On
$\dfrac{1}{r}\begin{pmatrix} \vec{e_r} & r \vec{e_ \theta} & \vec{e_z} \\ \dfrac{\partial}{\partial r} & \dfrac{\partial}{\partial \theta} & \dfrac{\partial}{\partial z} \\ V_r & r V_\theta & V_z \end{pmatrix} = \bigg(\dfrac{1}{r} \dfrac{\partial V_z}{\partial \theta} - \dfrac{\partial V_\theta}{\partial z} \bigg) \vec{e_r} + \bigg(\dfrac{\partial V_r}{\partial z} - \dfrac{\partial V_z}{\partial r} \bigg) \vec{e_\theta} + \dfrac{1}{r} \bigg( \dfrac{\partial (r V_\theta)}{\partial r} - \dfrac{\partial V_r}{\partial \theta} \bigg) \vec{e_z}$
Why in $\vec{e_z}$, ${\dfrac{\partial (r V_\theta)}{\partial r}}$ isn't simplified by $\frac{1}{r}$ as it is in $\vec{e_r}$ cordinate? (that was $\dfrac{\partial r V_\theta}{\partial z}$ before)

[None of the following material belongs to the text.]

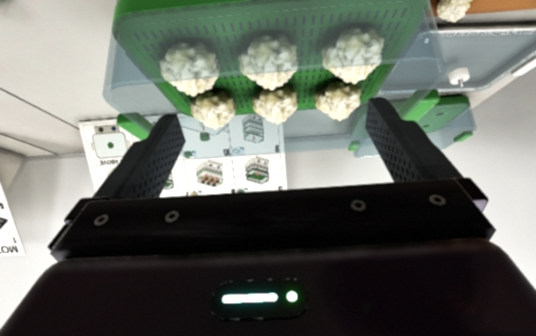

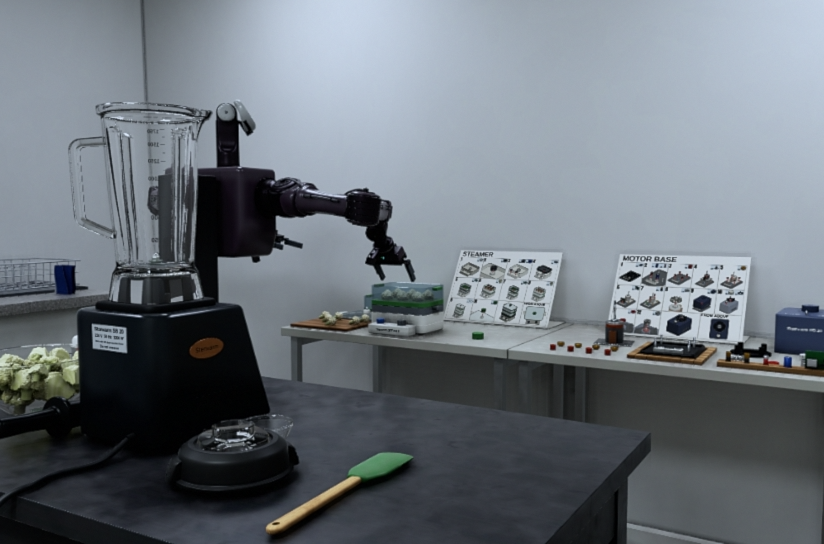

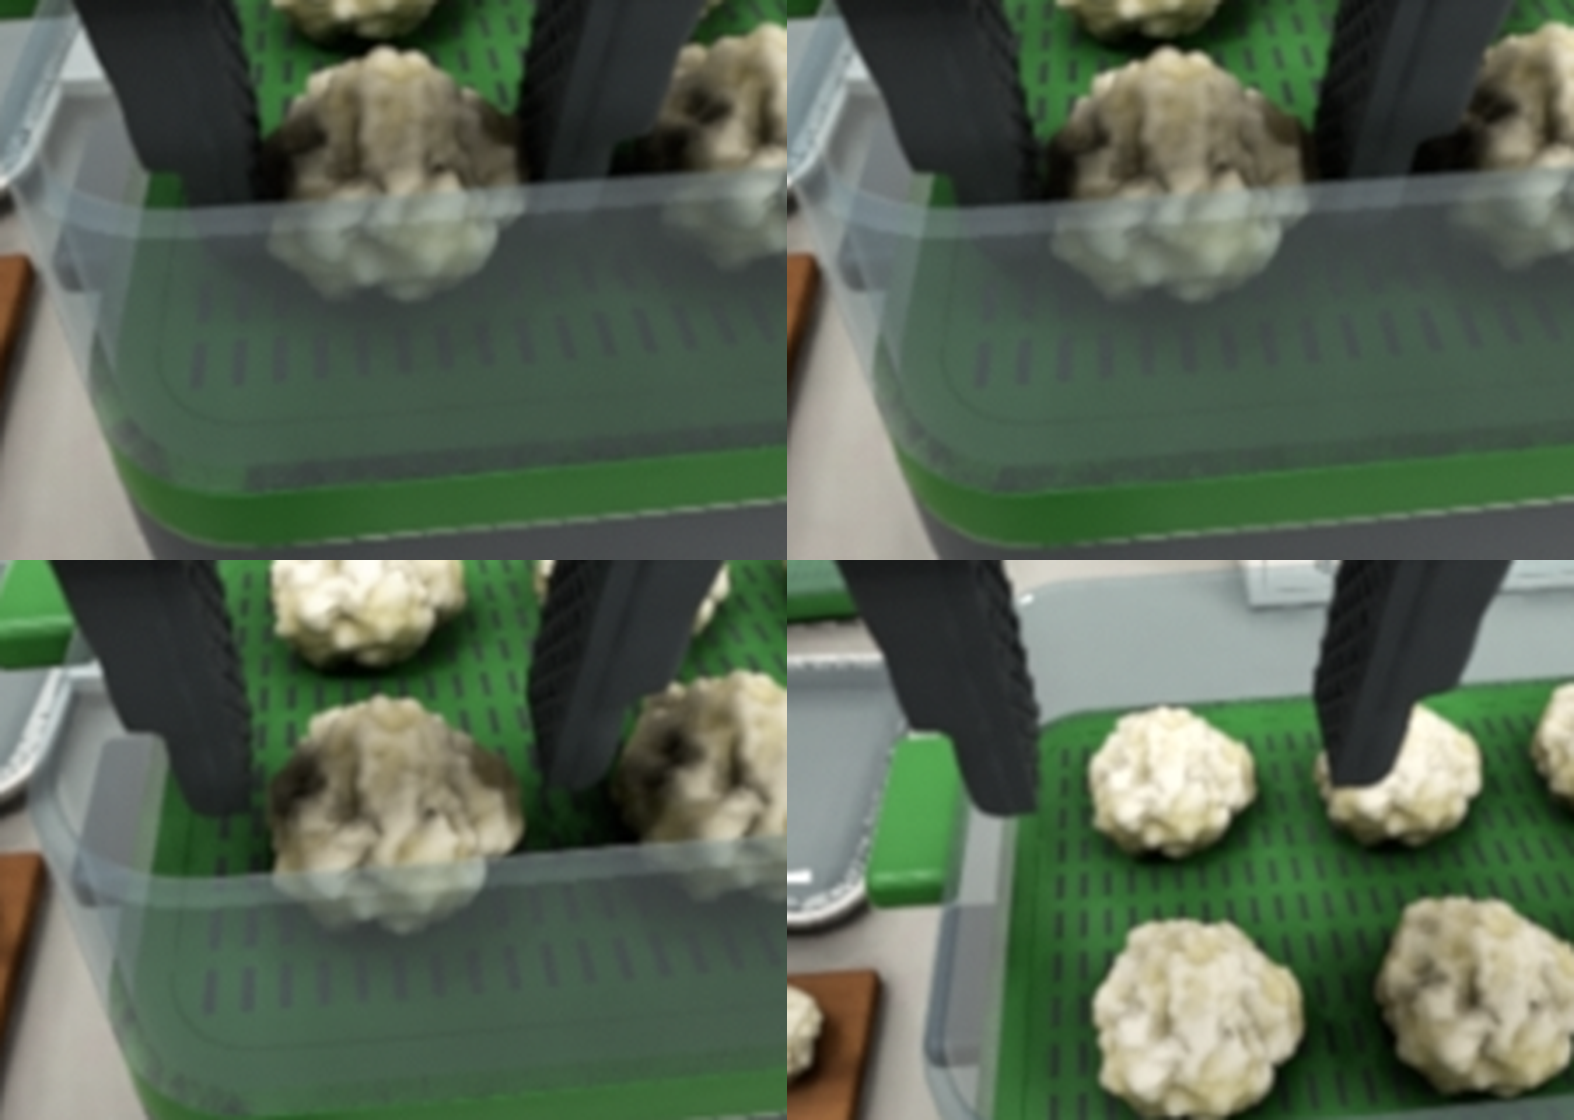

Your question is a little unclear but I think the answer is as follows: you've misunderstood how $\frac{1}{r}$ cancels things out. By the product rule, you have
$$ \frac{\partial}{\partial z} (r V_\theta) = r \frac{\partial V_\theta}{\partial z} + V_\theta \frac{\partial r}{\partial z}$$ $$ \frac{\partial}{\partial r} (r V_\theta) = r \frac{\partial V_\theta}{\partial r} + V_\theta \frac{\partial r}{\partial r}$$
While partial derivative notation is generally ambiguous, it's clear here from the use of the coordinate chart $(r, z, \theta)$ that $\frac{\partial}{\partial z}$ meant to be the derivative as $r$ and $\theta$ are held constant, and similarly that $\frac{\partial}{\partial r}$ is meant to be the derivative as $z$ and $\theta$ are held constant. So,
$$ \frac{\partial}{\partial z} (r V_\theta) = r \frac{\partial V_\theta}{\partial z} + V_\theta \cdot 0 = r \frac{\partial V_\theta}{\partial z}$$ $$ \frac{\partial}{\partial r} (r V_\theta) = r \frac{\partial V_\theta}{\partial r} + V_\theta \cdot 1 = r \frac{\partial V_\theta}{\partial r} + V_\theta$$
So this is why the $r$ "factors out" (so that it may be cancelled by $\frac{1}{r}$) in the partial derivative with respect to $z$. The derivative with respect to $r$ is not so simple.